そんなコンセプトを追求するHP ENVYシリーズの最新モデル16に触ってみました。
よくあるHPの仕事用ノートとは違って、ENVYはコンテンツ作成やちょっとしたゲームにも潰しが効くPCです。16インチ・16:10・4K・タッチ対応ディスプレイ、第12世代Intel HシリーズCPU、独立GPUとしてNvidia RTXのオプションもあって、DDR5 RAMは最大32GB、ストレージは最大2TB。これだけタフなら、こなせないタスクはないでしょう。
HP Envy 16


これは何?
コンテンツクリエイタ―仕様のノートPC。大きめの4K画面とRAM、ストレージ容量、超速なプロセッサを求める人にぴったり。
価格
・1,399ドル~(*レビュー機は2,799ドル、約37万円の最上位モデル)
・日本はパフォーマンスモデルが税込26万2000円から(スペック詳細)
好きなところ
・たっぷり広い4K有機OL16インチディスプレイ
・タッチ対応
・Bang & Oulfsenクアッドスピーカー
・高速プロセッサ
・グラフィック性能抜群
・Webカメラも意外といい
好きじゃないところ
・音がうるさい
・キーが見づらい
ニーズに合わせて選べるスペックと価格
HP ENVY 16のベースモデルはIntel Core i5-12500H CPU、DDR5 RAM16GB、ストレージ512GB、Windows 11 Homeエディション搭載で1,399.99ドル(日本はProエディション搭載で26万2000円とあります)。HPからお借りしたレビュー機は16インチ、タッチ対応4K有機ELディスプレイ、Intel Core i9-12900Hプロセッサ、NVIDIA GeForce RTX 3060 Laptop GPU、DDR5 RAMは32GB、ストレージは2TBの最上位スペックのものでした。Windows 11 Proエディション搭載で、気になるお値段2,799.99ドルです。

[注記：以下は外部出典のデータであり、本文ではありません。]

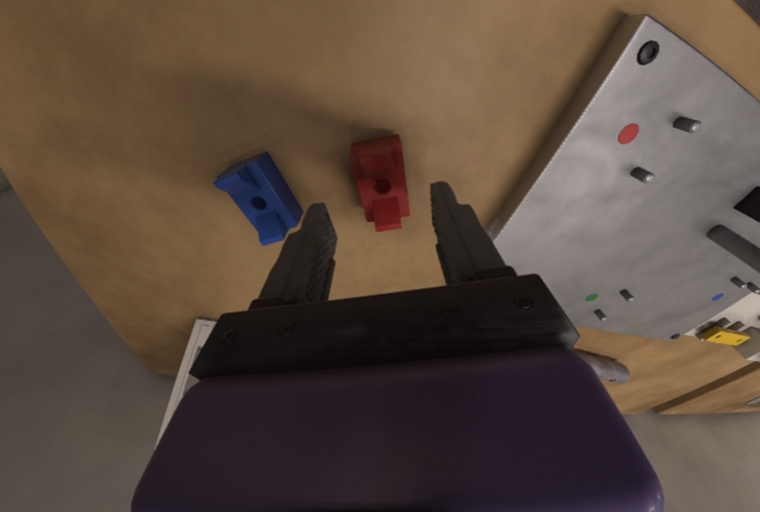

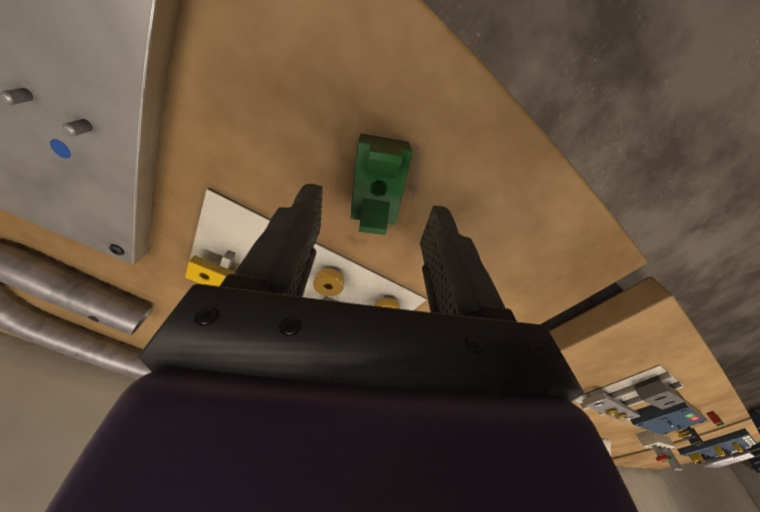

予算に合わせて、4K有機ELスクリーンやCPUやGPU、グラフィクスカード、ストレージ容量のオプションを取捨選択するわけですが、個人的に外せないのは4K OLEDですねー。もうこれがあるとないとでは段違いに違うので、ネクストレベルに押し上げたいならぜひ。

何も考えなくても使えるレイアウト
HPのENVYは奇をてらうデザインとは無縁です。ENVY 16も例外ではなく、パッと見、15と同じカラーなので見分けがつかないほどですが、よく見るとボディが少し浮いていて冷却性能が上がっていたりします。HPのロゴに加え、ENVYの文字も入って、MacBookじゃないぞ感を醸し出しています。
まあ、MacBookほどちっちゃくないので間違える人もいないと思いますが。ENVY 16は14.07 x 9.91 x 0.78インチ(357 x 252 x 20mm)で、重さ5ポンドちょい(約2.67kg)。結構な存在感です。

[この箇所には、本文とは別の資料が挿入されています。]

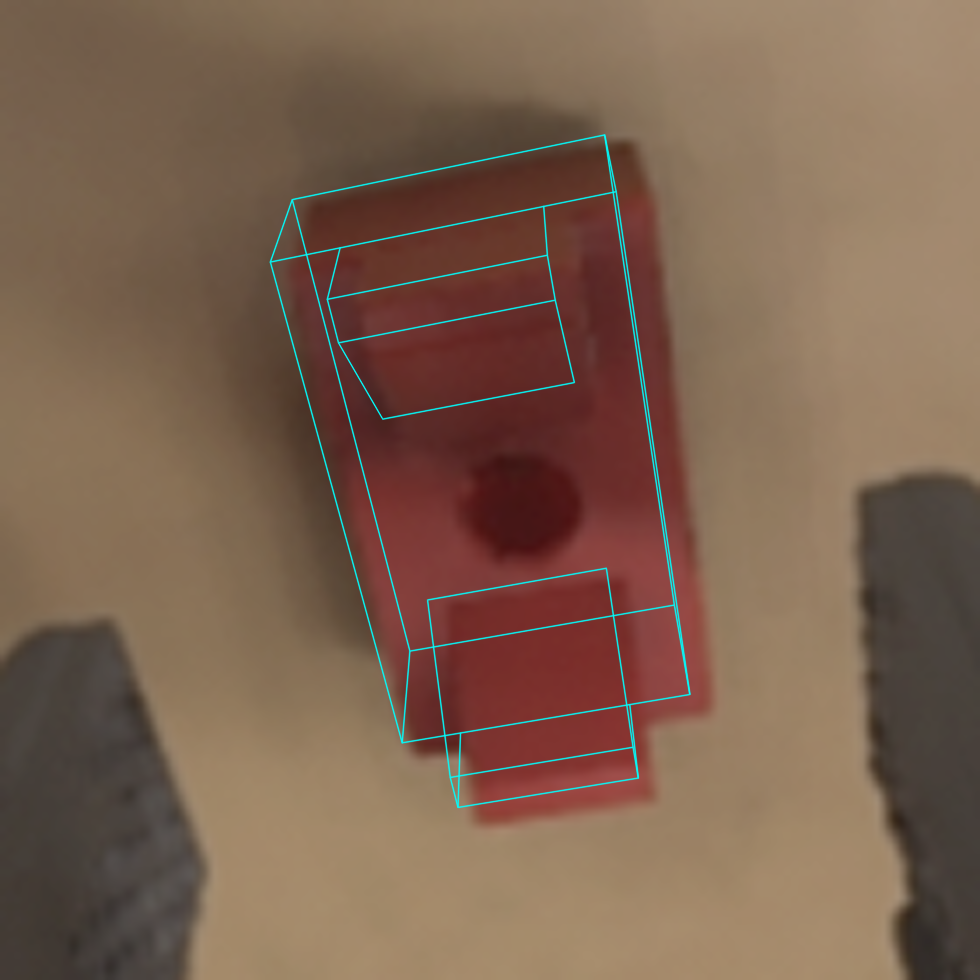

このナチュラルシルバーは高級感あるカラーなので変えなくて正解。ただ光の入り具合によってはキーの文字が見づらいこともあるので、ブラインドタッチ苦手な人は部屋の照明とか調整しなきゃいけないかもしれません。あと指紋がつきやすいのも玉に瑕で(画面もタッチ対応)、ついつい拭いてしまってる自分がいました。
ディスプレイとサウンドがすばらしい
HP ENVY 16は画面がきれいで、これまで見たノートPCでもベストに入ります。輝度最大400二ト。直射日光が入るとさすがに見にくくなりますが、それ以外は大丈夫でした。ブルーライト遮断機能も使えるので、PCにずーっと張り付いてる人はこれをONにすると眼精疲労の予防になって、仕事の能率も上がりそうです。
映画もゲームも快適
レビュー機は4K OLED、2560 x 1600のディスプレイでこの解像度としては高速なリフレッシュレート120Hz。映画やゲームも快適で、変な画像の乱れが入ることもありません。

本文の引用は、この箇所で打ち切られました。